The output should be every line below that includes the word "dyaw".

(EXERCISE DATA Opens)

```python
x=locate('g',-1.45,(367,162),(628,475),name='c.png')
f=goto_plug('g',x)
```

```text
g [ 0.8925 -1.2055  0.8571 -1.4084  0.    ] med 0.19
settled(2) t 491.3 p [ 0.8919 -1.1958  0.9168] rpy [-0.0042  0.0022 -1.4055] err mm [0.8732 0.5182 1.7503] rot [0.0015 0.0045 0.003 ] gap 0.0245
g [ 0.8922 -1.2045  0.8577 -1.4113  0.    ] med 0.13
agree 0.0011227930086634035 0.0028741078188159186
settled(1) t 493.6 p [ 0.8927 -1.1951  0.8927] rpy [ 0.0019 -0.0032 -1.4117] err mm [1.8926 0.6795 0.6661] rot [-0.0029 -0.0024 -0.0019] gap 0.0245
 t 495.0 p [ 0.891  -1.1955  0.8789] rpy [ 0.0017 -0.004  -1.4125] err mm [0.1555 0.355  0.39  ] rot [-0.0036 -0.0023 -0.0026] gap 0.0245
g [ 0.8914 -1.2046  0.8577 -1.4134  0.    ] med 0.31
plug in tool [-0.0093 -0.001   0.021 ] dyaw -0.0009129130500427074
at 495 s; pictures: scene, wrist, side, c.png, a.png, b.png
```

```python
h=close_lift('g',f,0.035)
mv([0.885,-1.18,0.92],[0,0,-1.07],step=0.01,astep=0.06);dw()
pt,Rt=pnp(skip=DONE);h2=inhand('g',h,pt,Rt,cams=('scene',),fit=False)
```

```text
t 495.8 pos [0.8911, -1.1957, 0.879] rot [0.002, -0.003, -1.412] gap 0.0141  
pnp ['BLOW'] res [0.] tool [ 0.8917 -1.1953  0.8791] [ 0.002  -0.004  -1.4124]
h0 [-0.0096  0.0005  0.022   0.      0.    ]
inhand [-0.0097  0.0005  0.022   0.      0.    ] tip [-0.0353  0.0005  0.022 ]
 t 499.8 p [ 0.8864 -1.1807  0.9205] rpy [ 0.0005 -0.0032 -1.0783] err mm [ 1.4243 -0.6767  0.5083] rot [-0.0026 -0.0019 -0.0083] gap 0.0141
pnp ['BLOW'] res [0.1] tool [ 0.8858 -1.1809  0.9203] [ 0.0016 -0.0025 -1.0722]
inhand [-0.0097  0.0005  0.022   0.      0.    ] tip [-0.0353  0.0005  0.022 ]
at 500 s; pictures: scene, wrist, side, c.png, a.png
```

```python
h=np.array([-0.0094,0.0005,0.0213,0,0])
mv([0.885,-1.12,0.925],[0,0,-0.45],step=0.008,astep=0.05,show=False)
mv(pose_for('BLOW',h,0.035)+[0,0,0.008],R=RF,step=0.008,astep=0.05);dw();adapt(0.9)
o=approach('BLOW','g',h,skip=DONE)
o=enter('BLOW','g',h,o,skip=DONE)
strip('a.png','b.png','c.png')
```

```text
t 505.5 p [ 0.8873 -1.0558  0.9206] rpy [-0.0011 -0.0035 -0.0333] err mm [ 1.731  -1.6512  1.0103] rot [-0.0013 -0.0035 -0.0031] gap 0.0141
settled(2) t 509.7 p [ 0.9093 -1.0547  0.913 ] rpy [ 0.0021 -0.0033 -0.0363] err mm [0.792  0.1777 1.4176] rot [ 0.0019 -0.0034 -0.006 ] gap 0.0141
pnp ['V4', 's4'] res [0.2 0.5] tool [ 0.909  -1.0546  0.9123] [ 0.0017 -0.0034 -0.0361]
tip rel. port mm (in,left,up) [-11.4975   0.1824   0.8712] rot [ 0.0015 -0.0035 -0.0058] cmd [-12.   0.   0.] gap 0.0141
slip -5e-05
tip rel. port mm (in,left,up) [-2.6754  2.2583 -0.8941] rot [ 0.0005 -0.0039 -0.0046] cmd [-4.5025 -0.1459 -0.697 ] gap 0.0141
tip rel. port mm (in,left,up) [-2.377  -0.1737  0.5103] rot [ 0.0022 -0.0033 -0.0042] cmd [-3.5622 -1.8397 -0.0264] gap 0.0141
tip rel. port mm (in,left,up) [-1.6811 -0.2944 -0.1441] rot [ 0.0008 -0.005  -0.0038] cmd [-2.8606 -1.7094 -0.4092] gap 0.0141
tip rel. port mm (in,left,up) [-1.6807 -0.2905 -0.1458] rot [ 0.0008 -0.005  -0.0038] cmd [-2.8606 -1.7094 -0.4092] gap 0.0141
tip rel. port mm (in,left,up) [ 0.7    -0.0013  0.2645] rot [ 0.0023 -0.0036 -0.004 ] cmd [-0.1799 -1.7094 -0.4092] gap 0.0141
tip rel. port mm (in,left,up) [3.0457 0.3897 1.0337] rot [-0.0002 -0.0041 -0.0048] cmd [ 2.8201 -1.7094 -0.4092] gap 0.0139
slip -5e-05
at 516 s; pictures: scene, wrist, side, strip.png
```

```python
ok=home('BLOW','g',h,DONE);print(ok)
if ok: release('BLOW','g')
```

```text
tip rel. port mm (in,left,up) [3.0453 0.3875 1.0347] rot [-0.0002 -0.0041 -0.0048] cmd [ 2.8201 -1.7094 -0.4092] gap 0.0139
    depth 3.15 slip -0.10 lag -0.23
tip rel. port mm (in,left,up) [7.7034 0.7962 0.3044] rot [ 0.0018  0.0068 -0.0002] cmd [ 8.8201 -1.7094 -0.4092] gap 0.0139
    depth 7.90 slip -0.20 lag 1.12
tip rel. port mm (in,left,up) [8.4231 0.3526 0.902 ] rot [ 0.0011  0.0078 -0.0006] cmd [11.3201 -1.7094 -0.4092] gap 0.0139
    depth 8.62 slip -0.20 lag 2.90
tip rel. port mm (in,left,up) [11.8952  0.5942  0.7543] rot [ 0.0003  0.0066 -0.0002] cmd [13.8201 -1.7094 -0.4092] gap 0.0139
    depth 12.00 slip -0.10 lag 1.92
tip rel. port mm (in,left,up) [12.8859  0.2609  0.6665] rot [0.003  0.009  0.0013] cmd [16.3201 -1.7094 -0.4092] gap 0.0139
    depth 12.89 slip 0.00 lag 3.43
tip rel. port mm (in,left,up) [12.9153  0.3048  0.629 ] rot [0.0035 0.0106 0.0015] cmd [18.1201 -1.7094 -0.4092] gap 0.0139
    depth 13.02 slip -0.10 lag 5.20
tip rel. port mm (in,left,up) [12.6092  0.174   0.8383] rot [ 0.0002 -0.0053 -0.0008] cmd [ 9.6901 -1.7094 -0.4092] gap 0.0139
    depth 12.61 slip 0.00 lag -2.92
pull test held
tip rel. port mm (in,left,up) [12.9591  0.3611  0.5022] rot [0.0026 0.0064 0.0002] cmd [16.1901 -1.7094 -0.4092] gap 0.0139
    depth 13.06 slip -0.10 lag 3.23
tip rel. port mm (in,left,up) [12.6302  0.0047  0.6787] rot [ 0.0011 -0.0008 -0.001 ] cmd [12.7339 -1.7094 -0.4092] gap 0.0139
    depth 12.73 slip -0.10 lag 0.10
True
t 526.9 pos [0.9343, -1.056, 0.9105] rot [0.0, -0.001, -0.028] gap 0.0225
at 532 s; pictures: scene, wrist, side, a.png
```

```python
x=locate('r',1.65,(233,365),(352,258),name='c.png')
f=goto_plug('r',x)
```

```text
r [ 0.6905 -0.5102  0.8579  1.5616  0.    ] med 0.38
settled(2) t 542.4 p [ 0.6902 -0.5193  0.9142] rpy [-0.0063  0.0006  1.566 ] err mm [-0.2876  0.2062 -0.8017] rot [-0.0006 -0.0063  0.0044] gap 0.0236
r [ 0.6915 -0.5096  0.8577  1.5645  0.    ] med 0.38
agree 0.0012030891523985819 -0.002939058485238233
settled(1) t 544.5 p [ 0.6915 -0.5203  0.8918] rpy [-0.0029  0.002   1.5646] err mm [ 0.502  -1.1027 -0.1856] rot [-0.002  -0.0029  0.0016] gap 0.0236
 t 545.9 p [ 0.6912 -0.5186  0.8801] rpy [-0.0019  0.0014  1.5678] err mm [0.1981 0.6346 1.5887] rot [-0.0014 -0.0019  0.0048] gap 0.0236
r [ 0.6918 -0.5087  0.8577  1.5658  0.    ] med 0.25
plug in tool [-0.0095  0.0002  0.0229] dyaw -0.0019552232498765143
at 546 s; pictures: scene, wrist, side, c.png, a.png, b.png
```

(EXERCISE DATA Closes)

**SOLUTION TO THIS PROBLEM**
plug in tool [-0.0093 -0.001   0.021 ] dyaw -0.0009129130500427074
plug in tool [-0.0095  0.0002  0.0229] dyaw -0.0019552232498765143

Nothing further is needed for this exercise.